Data & Interop
Where Shiori keeps your data, how to move cards to and from Anki, and how to back up or restore the database. Everything described here lives under Settings → Data unless noted otherwise.
Data directory
All app data lives in %APPDATA%\shiori (for example
C:\Users\you\AppData\Roaming\shiori). The exact path is shown at the top of
Settings → Data. If you used the app before its rename, the old
japanese-reading-companion directory is renamed to shiori automatically on
first launch.
| File / folder | Contents |
|---|---|
jrc.sqlite3 | The main SQLite database: words, SRS cards, documents, reading sessions, and the imported reference data. The filename predates the Shiori rename and is kept for compatibility. |
jmdict-eng.json | JMdict dictionary (downloaded on first run) |
frequency.txt | Word frequency list |
kanjidic2.xml.gz, kanjivg.xml.gz | Kanji readings/meanings and stroke-order data |
jlpt_vocab.csv | JLPT vocabulary lists |
aozora_catalog.zip | Cached Aozora Bunko catalog for Online-Sources |
fonts/ | Noto Sans/Serif JP fonts, downloaded on first use |
books/ | Archival copies of every imported file |
settings.json | All settings, including LLM API keys |
Anki export
Settings → Data → Anki → Export deck (.apkg) writes every SRS card as a note with four fields: Expression, Reading, Meaning, Sentence. The package uses Anki's legacy schema-11 format, which every Anki version can import.

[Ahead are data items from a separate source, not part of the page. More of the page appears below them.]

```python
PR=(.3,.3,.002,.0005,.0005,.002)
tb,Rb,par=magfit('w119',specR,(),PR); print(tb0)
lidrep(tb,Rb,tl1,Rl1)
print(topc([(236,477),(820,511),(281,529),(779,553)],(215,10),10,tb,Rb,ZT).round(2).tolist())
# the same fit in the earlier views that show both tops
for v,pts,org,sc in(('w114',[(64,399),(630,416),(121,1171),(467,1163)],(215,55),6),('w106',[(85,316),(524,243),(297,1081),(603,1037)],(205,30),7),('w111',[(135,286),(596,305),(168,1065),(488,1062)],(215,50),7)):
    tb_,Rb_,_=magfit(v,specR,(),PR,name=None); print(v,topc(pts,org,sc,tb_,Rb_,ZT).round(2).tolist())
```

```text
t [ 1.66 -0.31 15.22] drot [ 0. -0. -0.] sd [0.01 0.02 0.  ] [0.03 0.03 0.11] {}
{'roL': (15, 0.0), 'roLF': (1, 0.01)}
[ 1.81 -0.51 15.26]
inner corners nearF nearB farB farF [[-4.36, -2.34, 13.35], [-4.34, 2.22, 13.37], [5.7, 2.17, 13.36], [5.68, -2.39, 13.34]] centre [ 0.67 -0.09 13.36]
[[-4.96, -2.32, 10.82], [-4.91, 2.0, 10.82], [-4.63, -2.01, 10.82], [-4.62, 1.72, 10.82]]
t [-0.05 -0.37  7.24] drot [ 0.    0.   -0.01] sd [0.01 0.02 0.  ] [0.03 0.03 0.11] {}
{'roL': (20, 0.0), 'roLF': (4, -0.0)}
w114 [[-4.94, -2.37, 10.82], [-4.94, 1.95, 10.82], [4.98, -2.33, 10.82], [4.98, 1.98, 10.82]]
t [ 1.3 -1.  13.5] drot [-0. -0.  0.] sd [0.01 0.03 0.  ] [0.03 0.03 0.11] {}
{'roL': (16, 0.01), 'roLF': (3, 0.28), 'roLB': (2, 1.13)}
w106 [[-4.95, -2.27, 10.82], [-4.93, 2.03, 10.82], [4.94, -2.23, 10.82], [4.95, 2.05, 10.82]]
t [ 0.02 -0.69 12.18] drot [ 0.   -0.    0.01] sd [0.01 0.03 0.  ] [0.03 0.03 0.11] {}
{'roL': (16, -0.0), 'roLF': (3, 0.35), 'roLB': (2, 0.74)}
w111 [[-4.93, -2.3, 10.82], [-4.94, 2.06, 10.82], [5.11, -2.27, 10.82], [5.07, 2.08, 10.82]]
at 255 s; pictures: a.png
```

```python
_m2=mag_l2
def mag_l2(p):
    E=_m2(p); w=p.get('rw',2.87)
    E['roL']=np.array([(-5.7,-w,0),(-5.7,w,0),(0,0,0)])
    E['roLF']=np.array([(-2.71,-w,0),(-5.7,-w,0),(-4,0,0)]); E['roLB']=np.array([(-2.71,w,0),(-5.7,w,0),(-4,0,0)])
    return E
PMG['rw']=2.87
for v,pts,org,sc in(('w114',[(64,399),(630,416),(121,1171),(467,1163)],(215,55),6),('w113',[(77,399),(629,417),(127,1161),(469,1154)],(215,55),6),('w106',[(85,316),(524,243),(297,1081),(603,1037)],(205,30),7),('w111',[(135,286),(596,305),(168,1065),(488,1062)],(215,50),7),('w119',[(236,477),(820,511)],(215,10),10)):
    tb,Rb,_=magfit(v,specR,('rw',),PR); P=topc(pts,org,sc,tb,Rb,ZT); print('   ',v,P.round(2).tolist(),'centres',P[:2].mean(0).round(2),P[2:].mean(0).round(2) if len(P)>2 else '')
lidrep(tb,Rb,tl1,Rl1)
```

- Scheduling is approximate. Shiori schedules with FSRS; Anki's classic scheduler is SM-2. At Anki's default 90% desired retention an SM-2 interval roughly equals FSRS stability, so the export maps stability → interval and difficulty → ease (difficulty 5 ⇄ ease 2500). New cards export as new.
- Re-exports update, not duplicate. Note guids are derived from the word identity (lemma, reading, part of speech), so importing a newer export into the same Anki collection updates the existing notes.
- Exporting with no SRS cards is an error — learn some words first.
Anki import
Settings → Data → Anki → Import deck (.apkg) brings an existing deck into Shiori's SRS. For each note:
- The first field containing Japanese (HTML stripped) is morphologically analyzed, and its head token becomes the canonical word key — the same lemma + reading + part-of-speech identity used by reading and reviews.
- SM-2 scheduling seeds the FSRS state approximately: stability ≈ the SM-2 interval (the 90%-retention equivalence again), difficulty from the ease factor, and the due date is preserved (clamped to 0–365 days out). Cards never reviewed in Anki import as new cards.
- Imported words with stability of 60 days or more are marked known; the rest are marked learning (see Reviews-and-SRS).
- Existing cards are never overwritten. A note whose word already has a card in Shiori is skipped, as are notes with no Japanese field. The result message reports imported and skipped counts.
One sharp edge: Anki's current default export uses a newer zstd-compressed
format (collection.anki21b). Shiori rejects it with a clear message —
re-export from Anki with "Support older Anki versions" checked.
Settings export and import
Settings → Data → Settings file. Export settings saves a copy of
settings.json wherever you choose; Import settings loads such a file and
applies it immediately. The file includes any LLM API keys you have entered
under Settings → AI, so treat exports as secrets if you share machines.
Database backup and restore
Settings → Data → Database.
- Back up database writes a clean single-file copy via SQLite's
VACUUM INTO. It is safe to run while the app is open — pending write-ahead-log contents are folded into the copy. - Restore from backup does not touch the live database immediately. The
chosen file is staged as
jrc.sqlite3.restore-pendingand swapped in on the next launch; restart the app to complete the restore. Your current database is kept aside asjrc.sqlite3.pre-restore, so a restore is reversible until the next one overwrites that file.
Offline behavior
After the first run all reference data (dictionary, frequency list, kanji data, JLPT lists) lives locally in the database and data directory. Only two things need the network afterwards:
- LLM calls to remote providers (Anthropic or a remote custom endpoint). Local backends via Ollama stay offline — see AI-and-Chat.
- Source search in Online-Sources: Wikisource search and catalog/book downloads. The Aozora catalog falls back to the last cached copy when offline.
Reading, importing, word lookup, reviews, and statistics all work offline. First-run setup can also proceed without the dictionary download — see Getting-Started.